IOF soldiers then moved to the house next door where the same routine was repeated, first emptying the house of its residents, at gunpoint, then searching room to room, destroying household objects as they moved. From after 7 am until the arrest at 6pm of Abdullah Hawwaj, 36, IOF soldiers again ransacked the different floors of the house, searching for Abdullah and his brother, a man recently having undergone surgery and in ill health.

Abdullah, who had served 10 years in Israeli jails from the 1st Intifada, was released in a prisoner exchange deal in 1999. In the early years of the 2nd Intifada, he participated in resistance activities but then quit this resistance to re-gain a normal life. His name was included on a list of 189 recently- pardoned wanted men, a deal made between the PA and Israel. Abdullah warily believed he was safe, as the day before he had gotten reassurance of his safety from an important Nablus PA authority, and was thus in his home when IOF soldiers came in the early hours of October 16th in search of him.

Abdullah’s brother was not involved in any resistance activities; according to his sister, his daily routine was: to the mosque, to work, back home. The two men were eventually found in a hiding place on basement level.

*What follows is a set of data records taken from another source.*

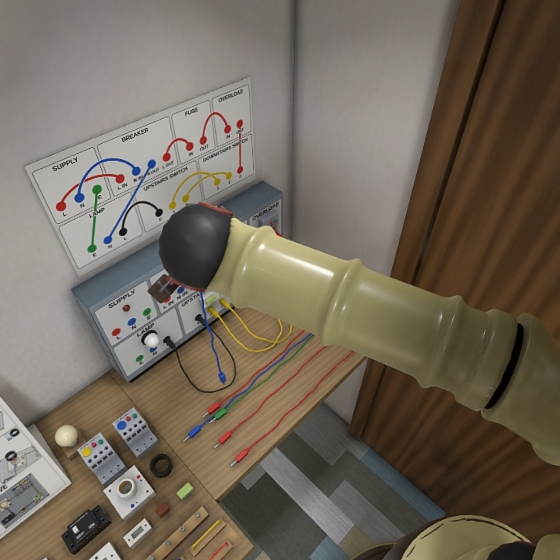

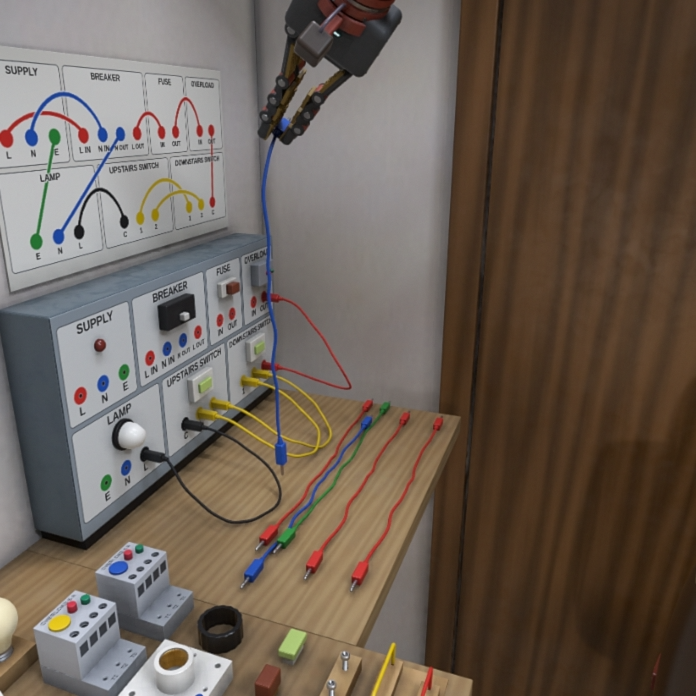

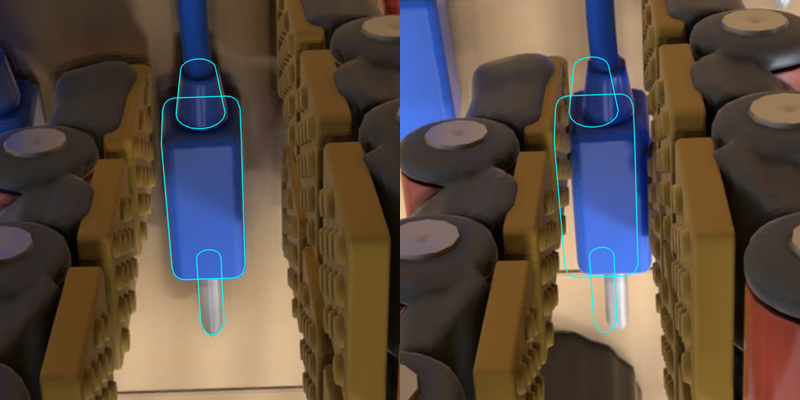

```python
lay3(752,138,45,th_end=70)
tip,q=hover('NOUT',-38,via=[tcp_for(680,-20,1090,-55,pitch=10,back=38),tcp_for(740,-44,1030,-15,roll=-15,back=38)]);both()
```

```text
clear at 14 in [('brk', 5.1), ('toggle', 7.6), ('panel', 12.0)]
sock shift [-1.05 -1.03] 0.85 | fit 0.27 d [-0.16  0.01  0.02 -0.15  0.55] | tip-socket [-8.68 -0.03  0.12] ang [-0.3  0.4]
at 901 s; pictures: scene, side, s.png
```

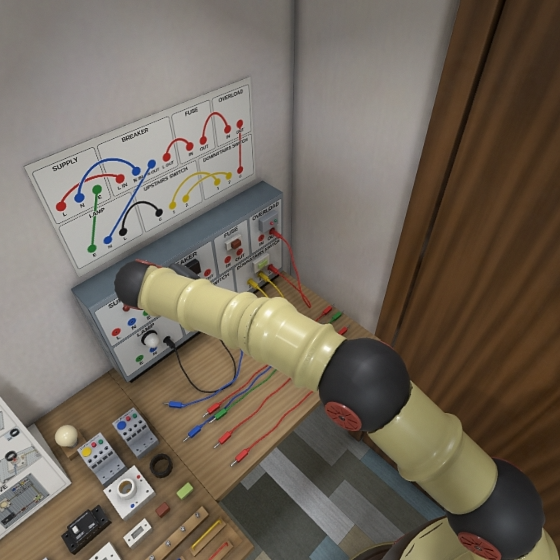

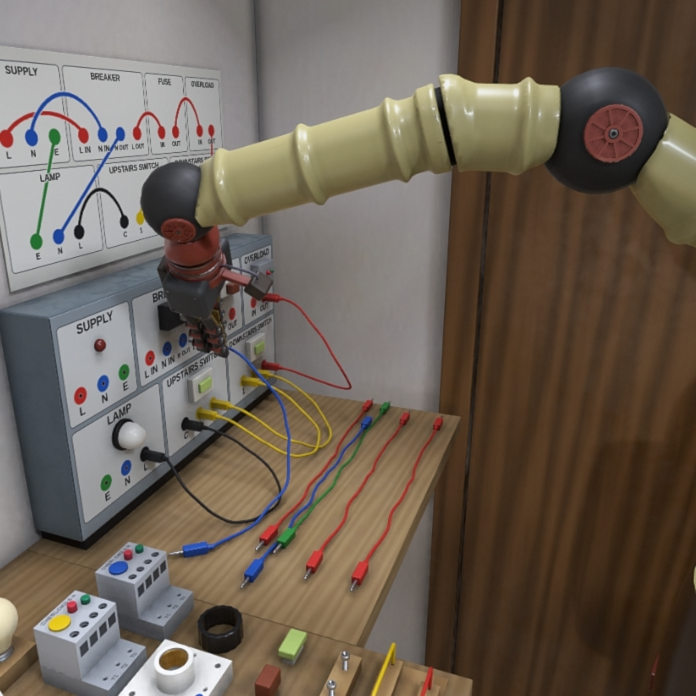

In order to avoid having further damage inflicted on their home and family, they came out of hiding, volunteering themselves to soldiers. Shortly afterwards, the basement level was exploded by the IOF, a reminder of the collective punishment which will be inflicted on families of wanted men.

The blast from Abdullah’s basement rooms broke and cracked the 3 inch thick wall he shared with a basement floor neighbour. The neighbour recounted how soldiers told he and his mother to leave their home, he refusing, protesting his mother’s ill health and difficulty walking. Eventually he complied with the soldiers’ order and left, joining others from the floors above on the street. They were given no food or water from their 8:30am evacuation till release after 6pm, and were not permitted to use the toilet for most of the day. While men and women were separated, he reported how when finally allowed to use the toilet they were not permitted to close the door, embarrassing and offensive to women and men. A further insult was the refusal of IOF soldiers to allow the men to wash and pray.

Abdullah’s grandmother, surrounded by broken, shot, and damaged evidence of the IOF’s presence, made clear her feelings for non-Palestinians, non-Muslims: “After all Israel has done to us, we still just want peace.” She followed with a request: “We are not asking for financial support from you, just for justice, for people around the world to know the truth.”

Upon leaving the Balata camp home destroyed just days ago, the owner similarly expressed his wish for the world to know, thanking the visiting HRW repeatedly for showing interest in his family’s loss.